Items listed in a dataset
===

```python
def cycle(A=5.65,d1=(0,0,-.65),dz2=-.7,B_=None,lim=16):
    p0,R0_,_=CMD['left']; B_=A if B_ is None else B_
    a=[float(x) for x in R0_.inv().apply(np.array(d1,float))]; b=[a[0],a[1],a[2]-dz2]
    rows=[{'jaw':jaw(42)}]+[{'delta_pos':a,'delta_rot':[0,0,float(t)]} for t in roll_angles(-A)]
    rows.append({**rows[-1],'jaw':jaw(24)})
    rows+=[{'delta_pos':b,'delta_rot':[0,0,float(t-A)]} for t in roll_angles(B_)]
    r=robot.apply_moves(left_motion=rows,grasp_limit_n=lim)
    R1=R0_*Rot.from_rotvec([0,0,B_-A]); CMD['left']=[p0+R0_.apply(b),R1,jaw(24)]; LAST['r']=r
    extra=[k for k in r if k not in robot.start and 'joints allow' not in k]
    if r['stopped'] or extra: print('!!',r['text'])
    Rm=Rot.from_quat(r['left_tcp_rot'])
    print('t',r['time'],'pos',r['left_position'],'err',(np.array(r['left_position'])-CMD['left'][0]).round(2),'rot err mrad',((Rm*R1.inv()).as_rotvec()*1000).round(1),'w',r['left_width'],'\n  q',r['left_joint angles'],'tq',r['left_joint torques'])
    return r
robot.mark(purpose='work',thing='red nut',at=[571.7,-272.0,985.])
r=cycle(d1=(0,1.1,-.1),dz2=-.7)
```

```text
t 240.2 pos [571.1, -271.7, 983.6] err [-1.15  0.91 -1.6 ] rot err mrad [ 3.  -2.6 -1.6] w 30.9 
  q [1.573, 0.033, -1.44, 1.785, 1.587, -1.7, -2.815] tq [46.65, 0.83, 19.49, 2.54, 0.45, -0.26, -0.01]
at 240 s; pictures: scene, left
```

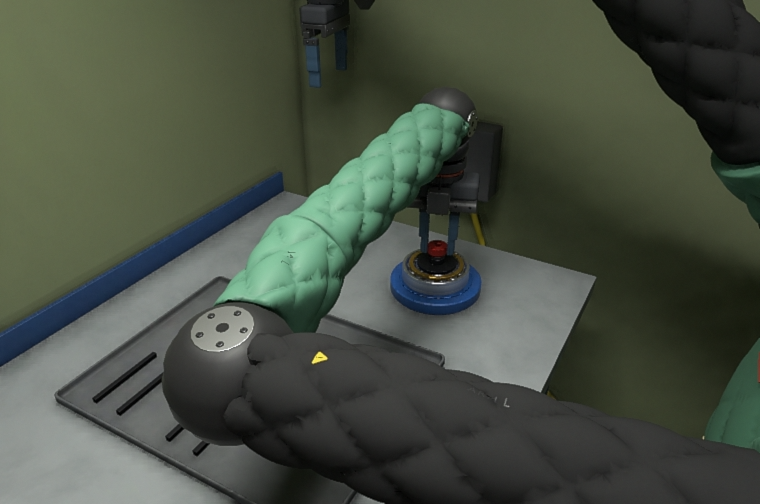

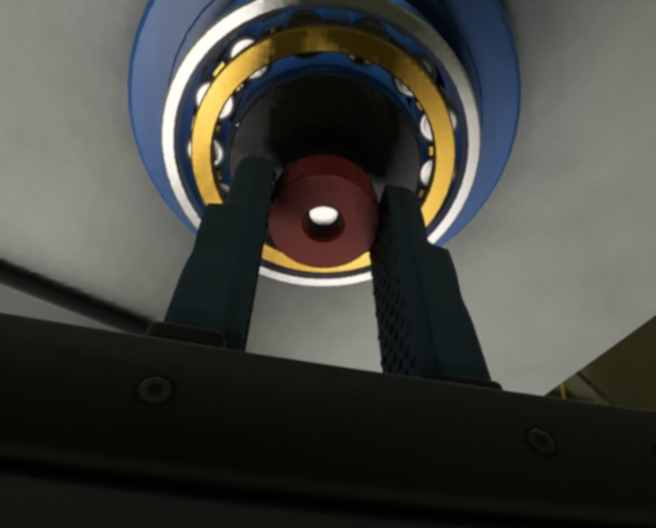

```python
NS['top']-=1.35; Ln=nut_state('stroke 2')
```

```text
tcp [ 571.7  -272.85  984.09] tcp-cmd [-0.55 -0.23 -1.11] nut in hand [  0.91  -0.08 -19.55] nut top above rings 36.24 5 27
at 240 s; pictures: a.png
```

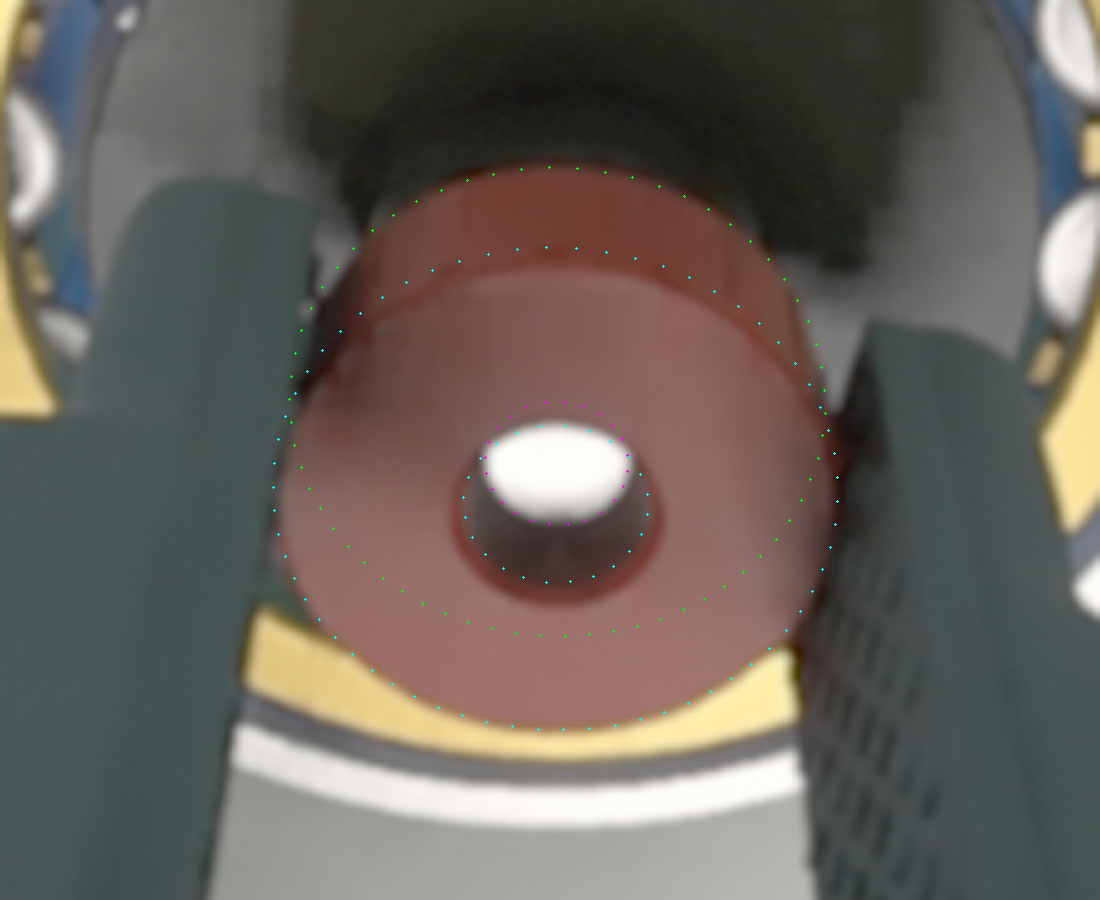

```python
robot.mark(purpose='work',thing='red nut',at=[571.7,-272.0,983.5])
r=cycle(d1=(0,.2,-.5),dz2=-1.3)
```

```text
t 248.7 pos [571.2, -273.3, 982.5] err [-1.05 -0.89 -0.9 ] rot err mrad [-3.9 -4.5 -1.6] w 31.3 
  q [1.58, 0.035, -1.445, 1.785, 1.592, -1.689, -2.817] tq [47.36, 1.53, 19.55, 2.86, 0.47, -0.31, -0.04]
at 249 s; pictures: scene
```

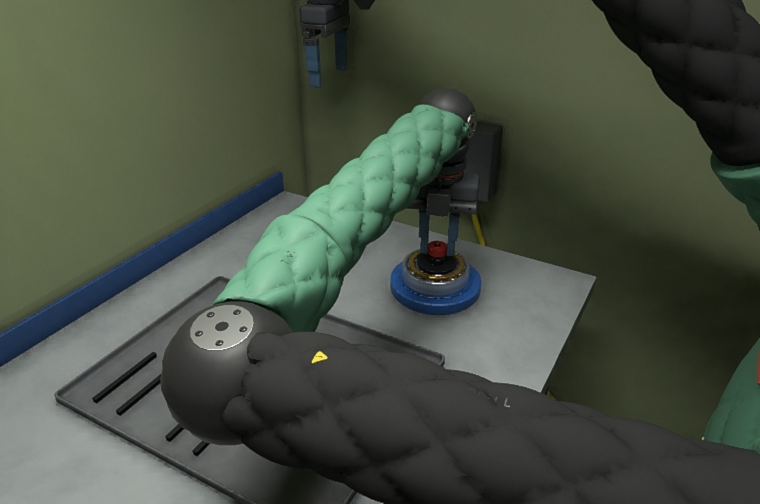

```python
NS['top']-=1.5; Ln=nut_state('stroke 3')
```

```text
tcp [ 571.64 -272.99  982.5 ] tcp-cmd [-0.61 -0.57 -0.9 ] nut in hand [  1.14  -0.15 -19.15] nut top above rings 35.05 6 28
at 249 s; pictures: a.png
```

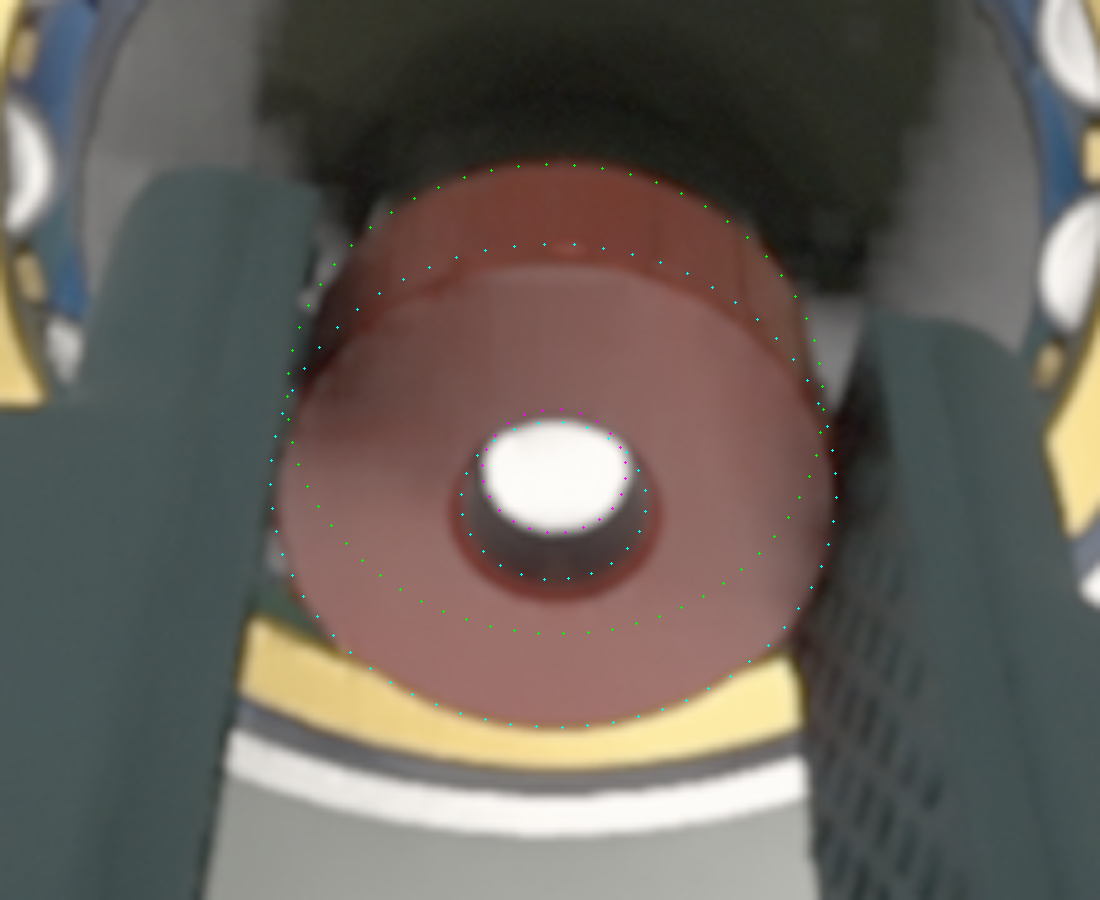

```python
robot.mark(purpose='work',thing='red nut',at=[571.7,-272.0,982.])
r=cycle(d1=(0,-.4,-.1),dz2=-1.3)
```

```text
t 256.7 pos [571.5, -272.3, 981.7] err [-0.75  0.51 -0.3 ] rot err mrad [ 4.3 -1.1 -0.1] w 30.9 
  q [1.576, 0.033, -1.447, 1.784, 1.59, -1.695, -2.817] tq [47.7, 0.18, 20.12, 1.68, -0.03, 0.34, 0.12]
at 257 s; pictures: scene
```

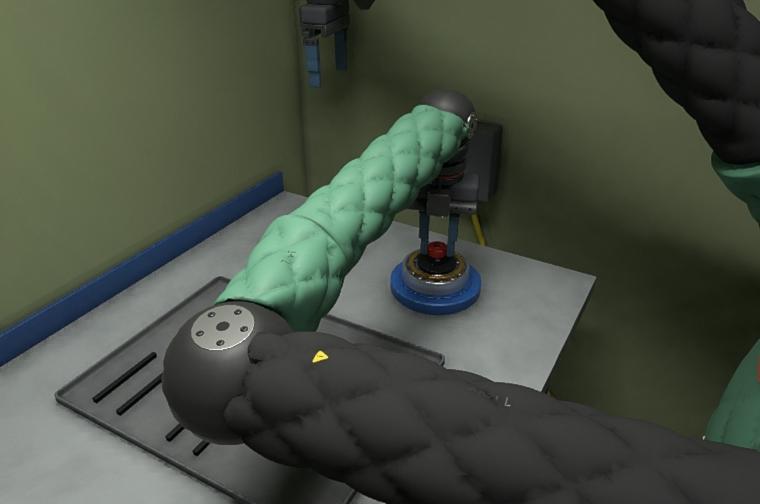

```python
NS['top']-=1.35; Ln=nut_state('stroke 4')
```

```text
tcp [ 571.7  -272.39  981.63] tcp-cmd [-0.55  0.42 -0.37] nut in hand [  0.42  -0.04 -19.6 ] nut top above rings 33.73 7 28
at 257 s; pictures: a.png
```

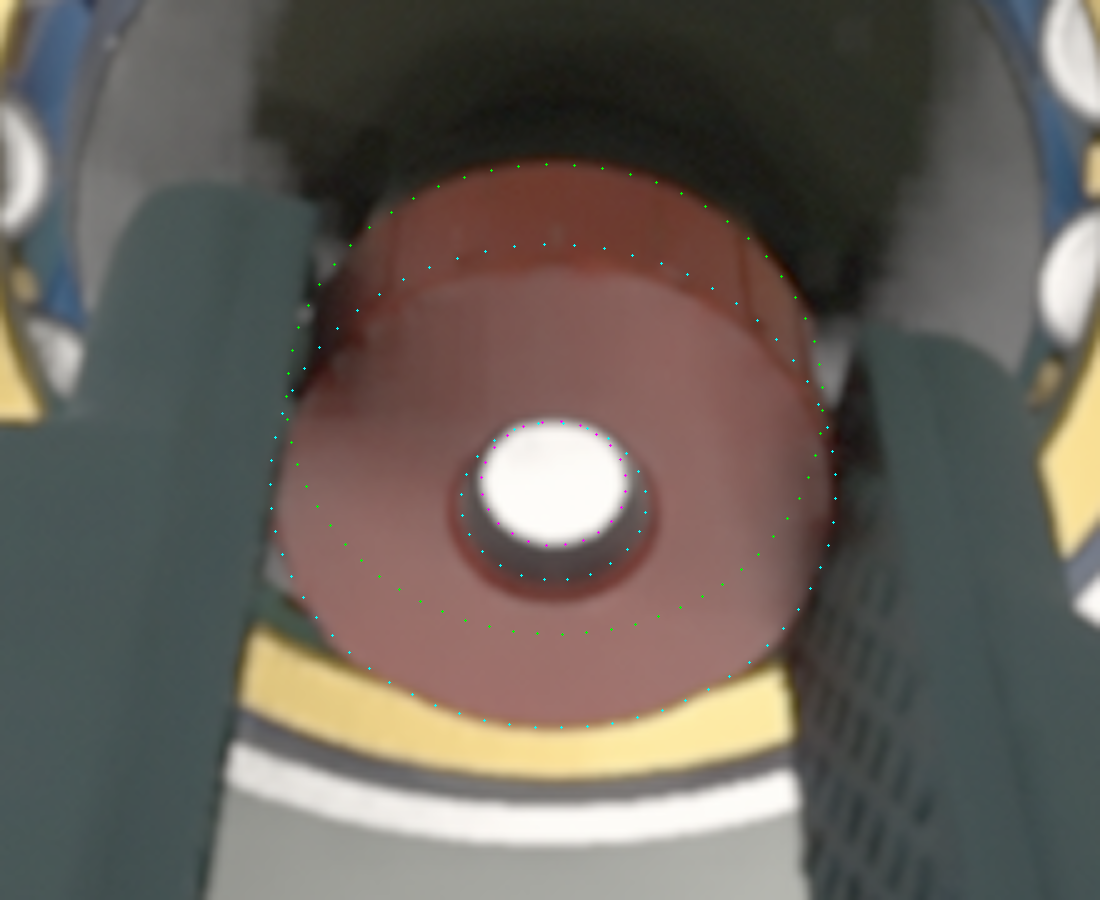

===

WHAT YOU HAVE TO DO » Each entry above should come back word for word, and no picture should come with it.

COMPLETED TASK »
```python
def cycle(A=5.65,d1=(0,0,-.65),dz2=-.7,B_=None,lim=16):
    p0,R0_,_=CMD['left']; B_=A if B_ is None else B_
    a=[float(x) for x in R0_.inv().apply(np.array(d1,float))]; b=[a[0],a[1],a[2]-dz2]
    rows=[{'jaw':jaw(42)}]+[{'delta_pos':a,'delta_rot':[0,0,float(t)]} for t in roll_angles(-A)]
    rows.append({**rows[-1],'jaw':jaw(24)})
    rows+=[{'delta_pos':b,'delta_rot':[0,0,float(t-A)]} for t in roll_angles(B_)]
    r=robot.apply_moves(left_motion=rows,grasp_limit_n=lim)
    R1=R0_*Rot.from_rotvec([0,0,B_-A]); CMD['left']=[p0+R0_.apply(b),R1,jaw(24)]; LAST['r']=r
    extra=[k for k in r if k not in robot.start and 'joints allow' not in k]
    if r['stopped'] or extra: print('!!',r['text'])
    Rm=Rot.from_quat(r['left_tcp_rot'])
    print('t',r['time'],'pos',r['left_position'],'err',(np.array(r['left_position'])-CMD['left'][0]).round(2),'rot err mrad',((Rm*R1.inv()).as_rotvec()*1000).round(1),'w',r['left_width'],'\n  q',r['left_joint angles'],'tq',r['left_joint torques'])
    return r
robot.mark(purpose='work',thing='red nut',at=[571.7,-272.0,985.])
r=cycle(d1=(0,1.1,-.1),dz2=-.7)
```

```text
t 240.2 pos [571.1, -271.7, 983.6] err [-1.15  0.91 -1.6 ] rot err mrad [ 3.  -2.6 -1.6] w 30.9 
  q [1.573, 0.033, -1.44, 1.785, 1.587, -1.7, -2.815] tq [46.65, 0.83, 19.49, 2.54, 0.45, -0.26, -0.01]
at 240 s; pictures: scene, left
```



```python
NS['top']-=1.35; Ln=nut_state('stroke 2')
```

```text
tcp [ 571.7  -272.85  984.09] tcp-cmd [-0.55 -0.23 -1.11] nut in hand [  0.91  -0.08 -19.55] nut top above rings 36.24 5 27
at 240 s; pictures: a.png
```


```python
robot.mark(purpose='work',thing='red nut',at=[571.7,-272.0,983.5])
r=cycle(d1=(0,.2,-.5),dz2=-1.3)
```

```text
t 248.7 pos [571.2, -273.3, 982.5] err [-1.05 -0.89 -0.9 ] rot err mrad [-3.9 -4.5 -1.6] w 31.3 
  q [1.58, 0.035, -1.445, 1.785, 1.592, -1.689, -2.817] tq [47.36, 1.53, 19.55, 2.86, 0.47, -0.31, -0.04]
at 249 s; pictures: scene
```


```python
NS['top']-=1.5; Ln=nut_state('stroke 3')
```

```text
tcp [ 571.64 -272.99  982.5 ] tcp-cmd [-0.61 -0.57 -0.9 ] nut in hand [  1.14  -0.15 -19.15] nut top above rings 35.05 6 28
at 249 s; pictures: a.png
```


```python
robot.mark(purpose='work',thing='red nut',at=[571.7,-272.0,982.])
r=cycle(d1=(0,-.4,-.1),dz2=-1.3)
```

```text
t 256.7 pos [571.5, -272.3, 981.7] err [-0.75  0.51 -0.3 ] rot err mrad [ 4.3 -1.1 -0.1] w 30.9 
  q [1.576, 0.033, -1.447, 1.784, 1.59, -1.695, -2.817] tq [47.7, 0.18, 20.12, 1.68, -0.03, 0.34, 0.12]
at 257 s; pictures: scene
```


```python
NS['top']-=1.35; Ln=nut_state('stroke 4')
```

```text
tcp [ 571.7  -272.39  981.63] tcp-cmd [-0.55  0.42 -0.37] nut in hand [  0.42  -0.04 -19.6 ] nut top above rings 33.73 7 28
at 257 s; pictures: a.png
```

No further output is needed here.